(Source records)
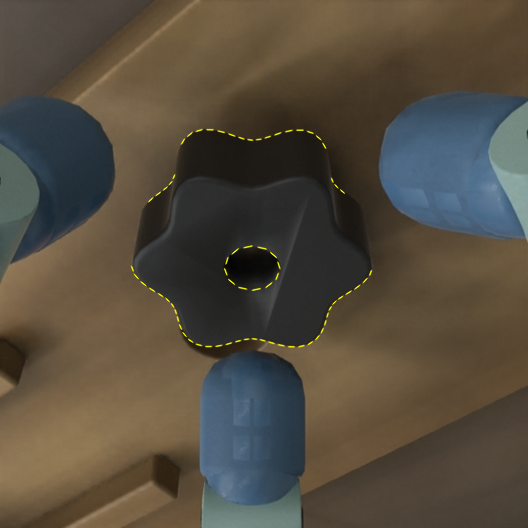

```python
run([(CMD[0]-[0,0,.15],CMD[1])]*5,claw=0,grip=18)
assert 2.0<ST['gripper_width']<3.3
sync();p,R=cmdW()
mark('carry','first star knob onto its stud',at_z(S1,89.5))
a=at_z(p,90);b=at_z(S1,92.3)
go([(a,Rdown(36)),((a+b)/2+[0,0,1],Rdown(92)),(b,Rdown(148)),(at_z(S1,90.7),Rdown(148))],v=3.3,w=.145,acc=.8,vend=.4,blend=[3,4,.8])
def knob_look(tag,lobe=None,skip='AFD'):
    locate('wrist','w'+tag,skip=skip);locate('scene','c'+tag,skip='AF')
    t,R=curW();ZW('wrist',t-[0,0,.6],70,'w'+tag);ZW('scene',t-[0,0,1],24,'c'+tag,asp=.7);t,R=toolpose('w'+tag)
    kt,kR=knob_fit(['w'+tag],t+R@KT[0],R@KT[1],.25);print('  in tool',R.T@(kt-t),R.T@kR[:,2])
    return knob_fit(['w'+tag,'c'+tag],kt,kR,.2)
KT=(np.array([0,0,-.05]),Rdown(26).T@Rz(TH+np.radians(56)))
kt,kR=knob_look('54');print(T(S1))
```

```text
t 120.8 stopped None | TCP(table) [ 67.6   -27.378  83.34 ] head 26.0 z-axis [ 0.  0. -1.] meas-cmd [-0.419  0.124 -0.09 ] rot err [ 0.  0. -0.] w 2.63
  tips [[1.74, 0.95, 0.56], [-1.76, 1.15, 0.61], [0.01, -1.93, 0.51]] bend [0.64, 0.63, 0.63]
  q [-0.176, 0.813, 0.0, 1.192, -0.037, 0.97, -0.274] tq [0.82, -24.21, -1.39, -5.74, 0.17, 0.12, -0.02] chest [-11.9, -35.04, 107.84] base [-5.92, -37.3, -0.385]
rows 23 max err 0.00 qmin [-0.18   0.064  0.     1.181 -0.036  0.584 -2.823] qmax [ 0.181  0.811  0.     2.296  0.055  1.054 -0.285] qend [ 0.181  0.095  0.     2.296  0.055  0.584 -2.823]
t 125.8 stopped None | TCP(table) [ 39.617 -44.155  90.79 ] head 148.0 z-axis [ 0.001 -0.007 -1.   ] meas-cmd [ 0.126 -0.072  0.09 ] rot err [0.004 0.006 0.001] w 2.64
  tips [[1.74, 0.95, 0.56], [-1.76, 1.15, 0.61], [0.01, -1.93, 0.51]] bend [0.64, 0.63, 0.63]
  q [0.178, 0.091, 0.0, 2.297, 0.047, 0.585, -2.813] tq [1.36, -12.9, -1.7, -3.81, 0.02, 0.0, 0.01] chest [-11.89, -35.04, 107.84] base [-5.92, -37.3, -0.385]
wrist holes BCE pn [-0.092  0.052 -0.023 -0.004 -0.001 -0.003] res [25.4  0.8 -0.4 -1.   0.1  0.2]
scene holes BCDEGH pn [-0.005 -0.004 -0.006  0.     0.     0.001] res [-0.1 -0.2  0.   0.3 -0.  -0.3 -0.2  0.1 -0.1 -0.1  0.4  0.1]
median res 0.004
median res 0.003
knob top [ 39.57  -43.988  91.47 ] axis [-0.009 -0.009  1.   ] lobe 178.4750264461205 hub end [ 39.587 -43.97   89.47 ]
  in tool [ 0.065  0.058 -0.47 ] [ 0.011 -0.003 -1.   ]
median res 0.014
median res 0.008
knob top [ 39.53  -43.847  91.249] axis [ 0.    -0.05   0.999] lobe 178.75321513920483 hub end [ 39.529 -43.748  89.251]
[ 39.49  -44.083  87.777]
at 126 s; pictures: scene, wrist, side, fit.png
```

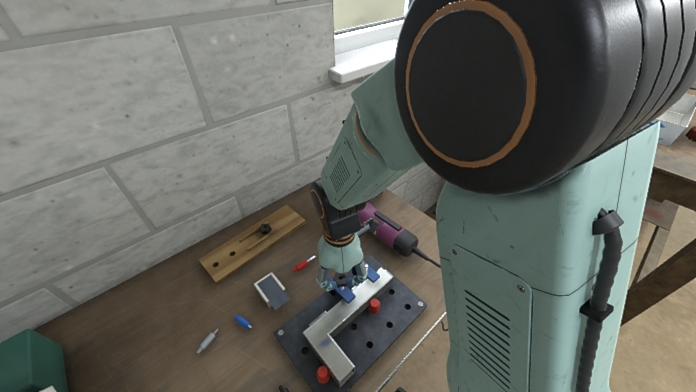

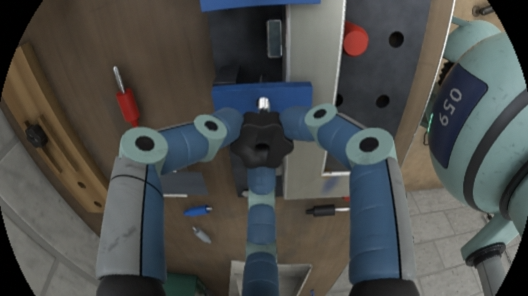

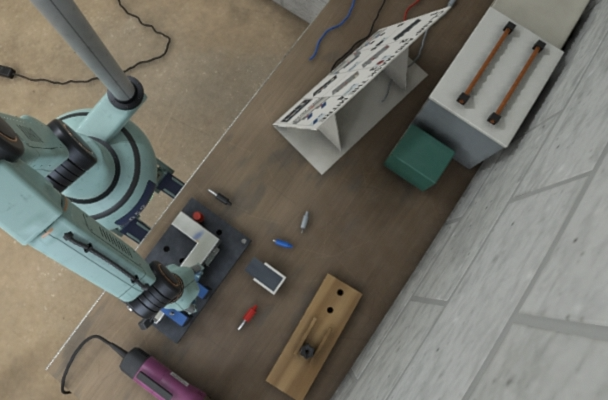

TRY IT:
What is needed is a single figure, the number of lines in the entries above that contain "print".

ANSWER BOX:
2